Hackensack hospitals sue HHS over DSH payments
The lawsuit was filed the same day the Supreme Court ended the Chevron doctrine, which protected federal regulations from legal challenges.
Photo: Courtesy of Hackensack
Hackensack Meridian Health is suing Health and Human Services Secretary Xavier Becerra over the calculation of Medicare reimbursement used to determine Disproportionate Share Hospital payments.
The Centers for Medicare and Medicaid Services calculations left out more than 400 patients, which reduced the amount of reimbursement Hackensack hospitals were paid, according to the lawsuit filed on June 28, the same day that the Supreme Court ruled 6-3 against the long-standing Chevron decision.
Chevron is the bigger picture in the Hackensack lawsuit, as the Supreme Court decision ended a Reagan-era doctrine that for decades protected legal challenges to federal regulations, according to Politico. The ruling is considered a victory for conservatives.
Hackensack's complaint was filed on June 28 in federal court for the District of Columbia by Hackensack University Medical Center, Jersey Shore University Medical Center and Raritan Bay Medical Center.
It addresses determinations of the hospitals' Medicare payment for 2016.
WHY THIS MATTERS: WHAT THIS MEANS
Hackensack is challenging Becerra on the calculation for DSH payments that are based on a formula or metrics that includes the number of qualifying patients, the amount of Social Security supplemental security income (SSI) and inpatient days.
CMS doesn't provide the data for the calculations, only the end result, Hackensack said.

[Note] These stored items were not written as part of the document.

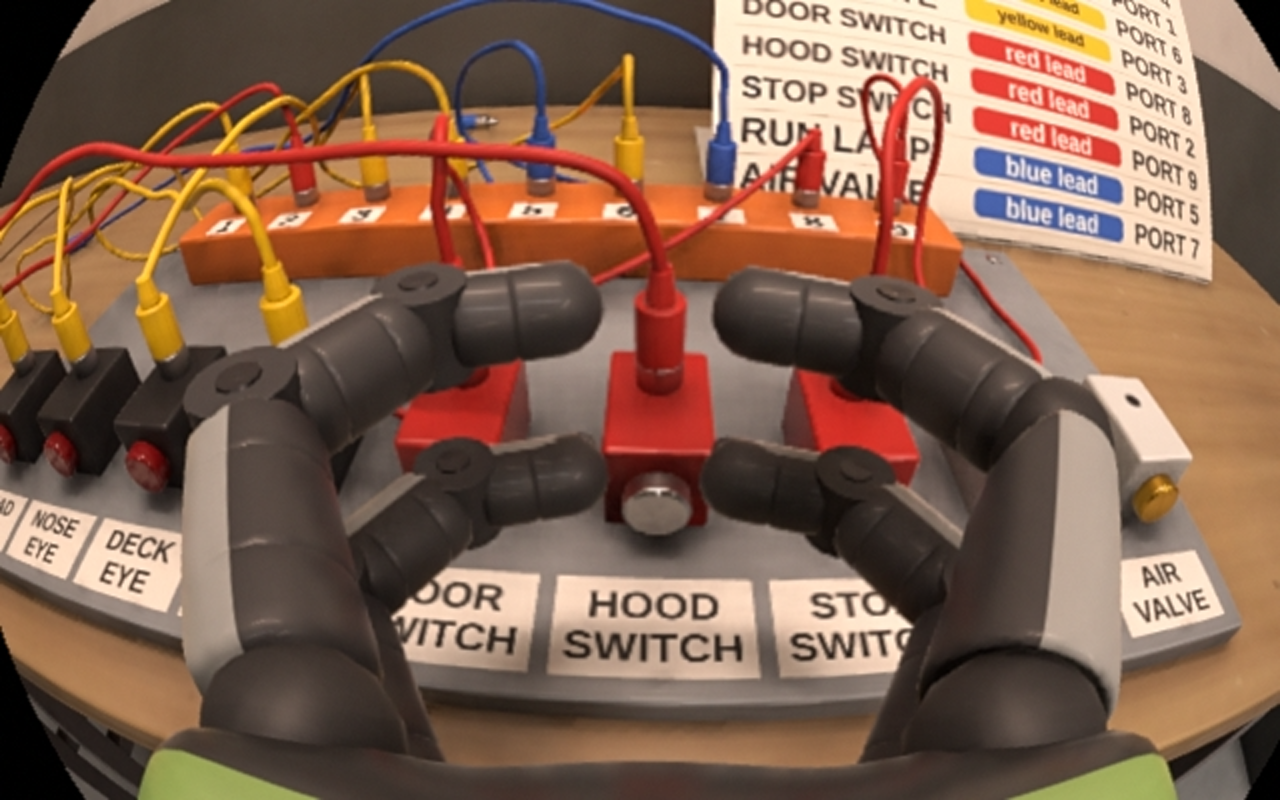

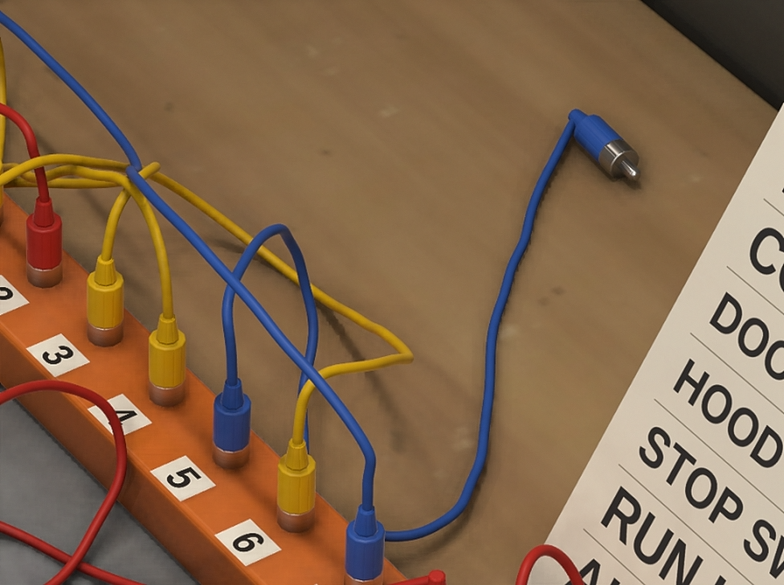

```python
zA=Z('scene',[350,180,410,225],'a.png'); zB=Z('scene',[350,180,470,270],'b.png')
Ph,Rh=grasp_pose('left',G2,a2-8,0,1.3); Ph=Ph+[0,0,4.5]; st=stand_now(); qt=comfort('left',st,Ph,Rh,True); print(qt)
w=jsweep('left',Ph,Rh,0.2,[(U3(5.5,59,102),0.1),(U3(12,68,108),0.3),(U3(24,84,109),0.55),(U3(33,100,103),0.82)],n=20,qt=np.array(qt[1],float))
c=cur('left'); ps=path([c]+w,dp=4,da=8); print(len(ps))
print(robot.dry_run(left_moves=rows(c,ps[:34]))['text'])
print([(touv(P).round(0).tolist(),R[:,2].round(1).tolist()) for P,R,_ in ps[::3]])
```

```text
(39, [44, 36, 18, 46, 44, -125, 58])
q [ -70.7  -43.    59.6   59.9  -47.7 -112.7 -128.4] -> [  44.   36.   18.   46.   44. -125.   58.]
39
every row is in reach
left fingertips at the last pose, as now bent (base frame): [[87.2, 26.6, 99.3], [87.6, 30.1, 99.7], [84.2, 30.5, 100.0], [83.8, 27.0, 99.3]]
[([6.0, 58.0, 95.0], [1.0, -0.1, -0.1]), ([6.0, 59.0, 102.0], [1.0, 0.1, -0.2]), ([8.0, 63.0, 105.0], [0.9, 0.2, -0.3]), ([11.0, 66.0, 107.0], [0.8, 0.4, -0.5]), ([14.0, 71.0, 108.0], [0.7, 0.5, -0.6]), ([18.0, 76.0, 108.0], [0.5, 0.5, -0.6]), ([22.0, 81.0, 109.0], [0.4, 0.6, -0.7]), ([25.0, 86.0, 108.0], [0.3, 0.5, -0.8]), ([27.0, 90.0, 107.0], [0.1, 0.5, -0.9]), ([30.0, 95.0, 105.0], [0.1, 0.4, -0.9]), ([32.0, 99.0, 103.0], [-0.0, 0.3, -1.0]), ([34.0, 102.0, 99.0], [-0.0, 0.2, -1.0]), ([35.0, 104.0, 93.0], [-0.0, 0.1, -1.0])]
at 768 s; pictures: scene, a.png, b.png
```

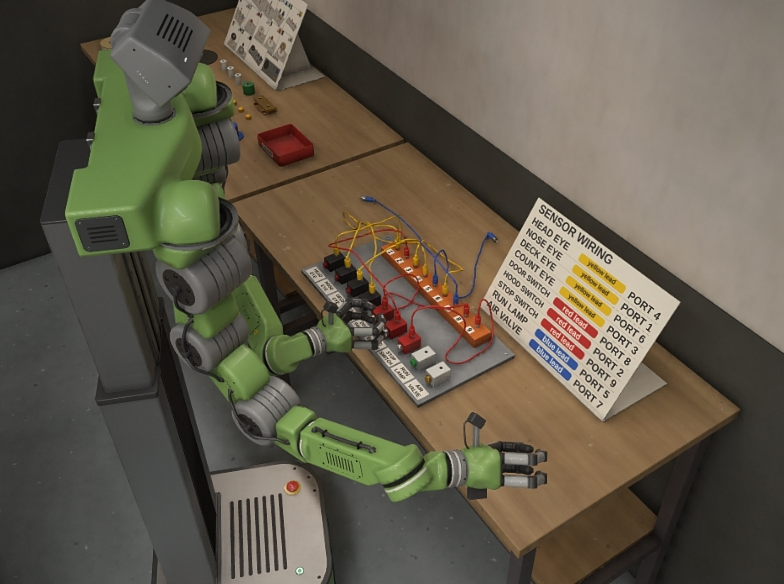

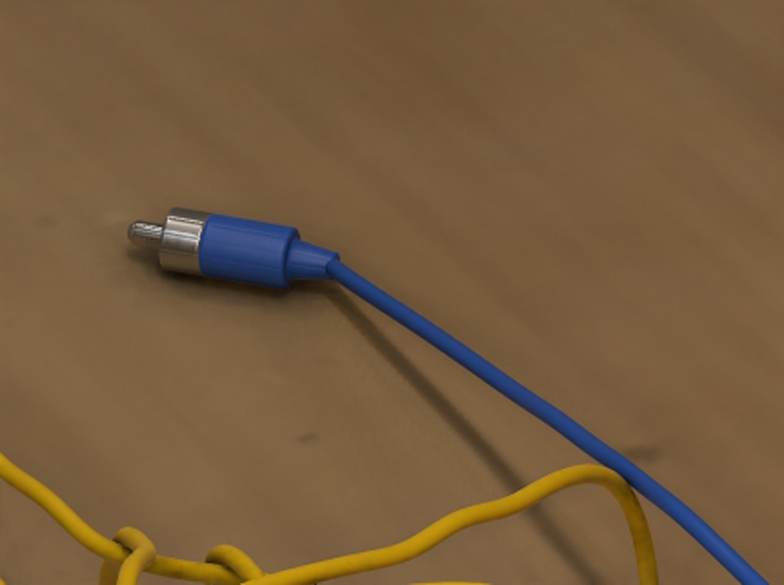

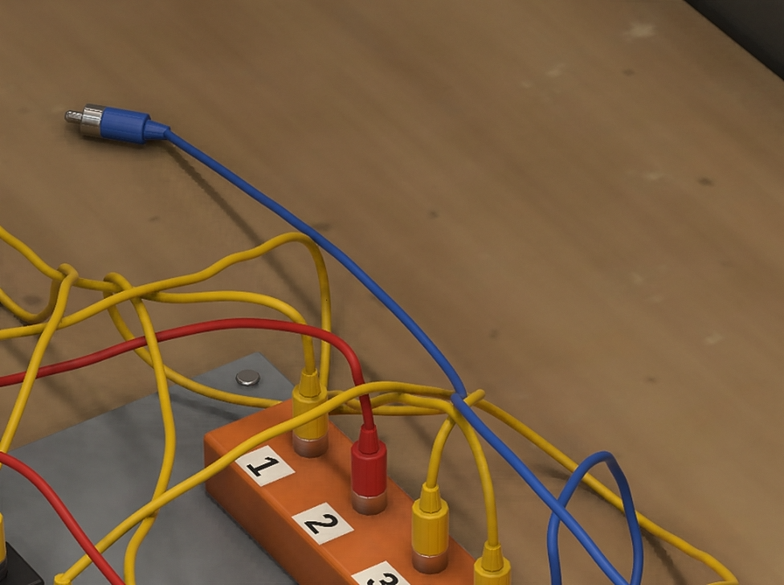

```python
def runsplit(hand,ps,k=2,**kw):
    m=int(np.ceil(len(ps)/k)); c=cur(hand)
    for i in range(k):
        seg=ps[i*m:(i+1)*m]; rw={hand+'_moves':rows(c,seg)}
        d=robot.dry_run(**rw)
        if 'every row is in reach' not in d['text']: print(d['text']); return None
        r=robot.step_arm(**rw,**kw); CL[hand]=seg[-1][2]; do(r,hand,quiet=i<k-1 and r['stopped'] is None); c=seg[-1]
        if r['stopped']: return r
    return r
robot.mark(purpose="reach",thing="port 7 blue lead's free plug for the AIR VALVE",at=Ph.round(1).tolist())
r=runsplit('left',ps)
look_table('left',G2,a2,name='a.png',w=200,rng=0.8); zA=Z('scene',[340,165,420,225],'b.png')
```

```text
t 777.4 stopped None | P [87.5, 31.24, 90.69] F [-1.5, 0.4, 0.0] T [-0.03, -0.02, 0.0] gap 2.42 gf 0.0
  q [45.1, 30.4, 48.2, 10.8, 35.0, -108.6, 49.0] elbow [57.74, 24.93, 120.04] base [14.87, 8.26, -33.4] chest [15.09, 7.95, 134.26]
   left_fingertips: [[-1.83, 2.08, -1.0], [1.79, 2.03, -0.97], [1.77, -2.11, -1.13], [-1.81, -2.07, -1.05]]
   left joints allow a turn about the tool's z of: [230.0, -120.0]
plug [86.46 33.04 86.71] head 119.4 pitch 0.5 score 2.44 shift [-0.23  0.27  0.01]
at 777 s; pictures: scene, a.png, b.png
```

Hackensack wants the court to compel CMS to disclose the hospital patient-level SSI-eligibility data obtained from the Social Security Administration and to rule that CMS's interpretation of entitled SSI benefits is contrary to the Medicare statute.
Becerra's, "Irrational and unlawful interpretation of the statutes he is entrusted to administer – which has deprived the hospitals of the reimbursements they are due – along with his refusal to enable the hospitals to effectively employ the congressionally mandated procedures for obtaining relief from these underpayments," the complaint said.
During the rulemaking for the 2005 final rule, some commenters urged CMS to release the full SSI-eligibility data file provided by the Social Security Administration, the lawsuit said. CMS responded by asserting that under its data use agreement, CMS is "strictly prohibited from disclosing SSI eligibility information," while SSA is in turn prohibited from disclosing this information by "federal law and regulations."
Because the hospitals could not get SSI data, they used information from the New Jersey Medicaid agency. The agency received the data directly from SSA. From this Hackensack determined that CMS left 408 patients left out of the calculations.
Among its requests to the court, the hospitals want the court to hold unlawful and set aside CMS's calculation of the hospitals' SSI fractions used in DSH calculations for FY 2016.
THE LARGER TREND
Disproportionate share hospital payments give hospitals that serve an unusually high percentage of low-income patients' enhanced Medicare reimbursement.
The DSH adjustment is made because low-income individuals are generally more expensive to treat than higher-income patients, even for the same medical conditions, the lawsuit said.